Intervention de Patrick Levy-Waitz

Délégation aux entreprises — Réunion du 11 février 2021 à 8h30
Audition de M. Patrick Lévy-waitz président de la fondation travailler autrement

Patrick Levy-Waitz, président de la Fondation Travailler autrement :

Vous avez raison, le nombre de travailleurs dans les tiers lieux est peu important. Cependant, dans notre recensement, nous constatons que plus de deux millions de personnes ont transité par ces tiers lieux, un chiffre tout à fait considérable. Je rajoute qu'il y a trois ans, on dénombrait à peine un millier de tiers lieux et ils n'étaient pas toujours structurés comme ils le sont aujourd'hui.

En outre, les tiers lieux accueillent souvent de nombreuses PME et TPE qui développent une activité rayonnant dans tout le territoire.

Par ailleurs, nous constatons un nombre croissant d'entreprises et d'industries qui prototypent dans les tiers lieux et dont les activités hybrides créent elles-mêmes des entreprises. Nous allons par ailleurs lancer, à l'initiative de France Tiers-Lieux, la création de manufactures de proximité pour permettre aux artisans et indépendants très touchés par la crise de créer des ateliers partagés, de louer des machines et de pratiquer leurs activités. Des centaines de personnes transitent par ces lieux, créent de l'activité, créent de petites entreprises en étant présentes de façon intermittente. Beaucoup d'utilisateurs ne sont pas comptabilisés comme salariés, mais comme clients ou usagers.

Vous m'avez demandé si les tiers lieux représentent un phénomène marginal en matière d'emploi ou l'opportunité de déployer de nouvelles façons de créer des entreprises et du travail. Nous avons la conviction que les tiers lieux sont un phénomène de société, alors qu'en 2018, ils représentaient un phénomène émergent. Le mouvement évolue à grande vitesse. Pour les raisons que j'évoquais, les tiers lieux sont au coeur des transitions et les transitions sont au coeur des tiers lieux. La France se montre souvent résistante au changement, mais quand elle se lance dans un projet, elle est souvent très efficace. Je suis convaincu que les tiers lieux transformeront les territoires et permettront à des urbains de revenir dans les villes moyennes qui seront ainsi en capacité de retrouver le chemin du développement.

Sur la question qui concerne l'organisation institutionnelle des tiers lieux, je dirais qu'il faut règlementer, mais en y laissant beaucoup de capacité d'initiative. Dans le rapport de 2018, j'avais mis l'accent sur les raisons pour lesquelles un tiers lieu fonctionne bien. Tout d'abord, la vie du lieu doit être pilotée par une communauté de porteurs de projet. Ensuite, une gouvernance partagée est nécessaire, permettant de construire à la fois avec les acteurs du territoire et les acteurs locaux. Les lieux qui fonctionnent le mieux sont portés par une gouvernance partagée et ont souvent signé une convention avec la collectivité.

Sur la règlementation elle-même, nous avons des difficultés d'ordre réglementaire et j'ai sollicité le gouvernement pour réfléchir sur ce sujet. Les tiers lieux accueillent des salariés d'entreprises dont la réglementation du travail, les règles sociales ou d'hygiène ne peuvent s'appliquer dans un tiers lieu.

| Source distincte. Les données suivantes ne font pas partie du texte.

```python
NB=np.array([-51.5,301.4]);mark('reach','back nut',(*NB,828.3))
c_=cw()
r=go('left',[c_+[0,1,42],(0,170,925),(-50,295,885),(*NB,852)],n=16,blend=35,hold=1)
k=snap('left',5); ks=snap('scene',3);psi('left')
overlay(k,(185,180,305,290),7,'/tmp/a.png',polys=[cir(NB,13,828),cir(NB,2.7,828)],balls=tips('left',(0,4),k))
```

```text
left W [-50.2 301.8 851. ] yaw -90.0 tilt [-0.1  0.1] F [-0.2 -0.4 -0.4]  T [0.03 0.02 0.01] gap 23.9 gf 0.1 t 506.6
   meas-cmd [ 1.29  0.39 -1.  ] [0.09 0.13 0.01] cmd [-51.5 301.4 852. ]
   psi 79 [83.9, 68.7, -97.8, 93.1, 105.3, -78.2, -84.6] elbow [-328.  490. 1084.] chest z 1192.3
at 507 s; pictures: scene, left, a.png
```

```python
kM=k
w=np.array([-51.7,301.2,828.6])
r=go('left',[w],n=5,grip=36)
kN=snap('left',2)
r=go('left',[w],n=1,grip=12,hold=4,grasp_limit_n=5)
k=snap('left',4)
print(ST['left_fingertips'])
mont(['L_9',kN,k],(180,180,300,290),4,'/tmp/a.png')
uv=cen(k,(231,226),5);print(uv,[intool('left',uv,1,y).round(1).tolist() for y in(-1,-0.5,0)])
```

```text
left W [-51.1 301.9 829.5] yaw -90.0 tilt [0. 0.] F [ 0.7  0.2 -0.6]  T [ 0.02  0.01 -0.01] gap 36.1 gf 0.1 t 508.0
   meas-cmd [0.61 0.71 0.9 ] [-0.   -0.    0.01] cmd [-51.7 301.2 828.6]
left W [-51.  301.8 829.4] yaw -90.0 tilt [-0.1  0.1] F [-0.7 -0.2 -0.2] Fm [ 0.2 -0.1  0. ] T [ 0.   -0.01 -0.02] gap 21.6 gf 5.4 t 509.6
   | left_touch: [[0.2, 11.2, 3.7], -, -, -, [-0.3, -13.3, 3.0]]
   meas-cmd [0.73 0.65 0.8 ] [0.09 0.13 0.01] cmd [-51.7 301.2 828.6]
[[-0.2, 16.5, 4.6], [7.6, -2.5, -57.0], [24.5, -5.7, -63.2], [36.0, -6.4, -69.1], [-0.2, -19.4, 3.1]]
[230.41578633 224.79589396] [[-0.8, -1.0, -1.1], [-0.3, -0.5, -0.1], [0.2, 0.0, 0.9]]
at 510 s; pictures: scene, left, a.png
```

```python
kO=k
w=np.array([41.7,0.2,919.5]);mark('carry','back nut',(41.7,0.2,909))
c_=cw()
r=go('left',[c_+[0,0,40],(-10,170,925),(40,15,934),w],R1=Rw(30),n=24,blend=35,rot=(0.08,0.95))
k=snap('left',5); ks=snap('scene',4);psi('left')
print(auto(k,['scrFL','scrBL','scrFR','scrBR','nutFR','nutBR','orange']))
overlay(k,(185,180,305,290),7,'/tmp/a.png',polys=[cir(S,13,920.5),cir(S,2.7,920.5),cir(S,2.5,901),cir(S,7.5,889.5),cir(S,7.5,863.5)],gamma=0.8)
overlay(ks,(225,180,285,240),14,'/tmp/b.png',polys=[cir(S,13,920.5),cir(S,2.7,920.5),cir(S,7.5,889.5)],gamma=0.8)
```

Comment fabriquer un modus operandi qui convienne à tous les partenaires et qui permette au lieu d'accueillir ces travailleurs ? Je vous citerai un exemple frappant. Quand la crise de la Covid a commencé, les tiers lieux se sont mobilisés pour fabriquer plus de quatre millions de masques, de visières ou de pièces détachées pour les hôpitaux. Ils se sont révélés comme des lieux d'hyper proximité avec une capacité à faire. Jusqu'au jour où il leur a été interdit de fabriquer des masques car ils ne respectaient pas les normes applicables, alors que les pouvoirs publics auraient pu les accompagner pour leur permettre de jouer leur rôle. La question serait de savoir quelles règles conserver et avec quelle souplesse pour permettre aux tiers lieux de s'emparer des besoins d'intérêt général.

Nous allons émettre une quinzaine de grandes recommandations ainsi qu'une quarantaine de propositions dans le rapport 2020 de France Tiers-Lieux. Je pense qu'il faut construire de nouvelles réglementations adaptées à un monde du travail plus horizontal et moins hiérarchisé. Pour terminer, nous devons nous demander, dans un monde aux activités hybrides, comment faire évoluer et simplifier nos normes verticales pour permettre l'expression de nouvelles activités ou formes de travail.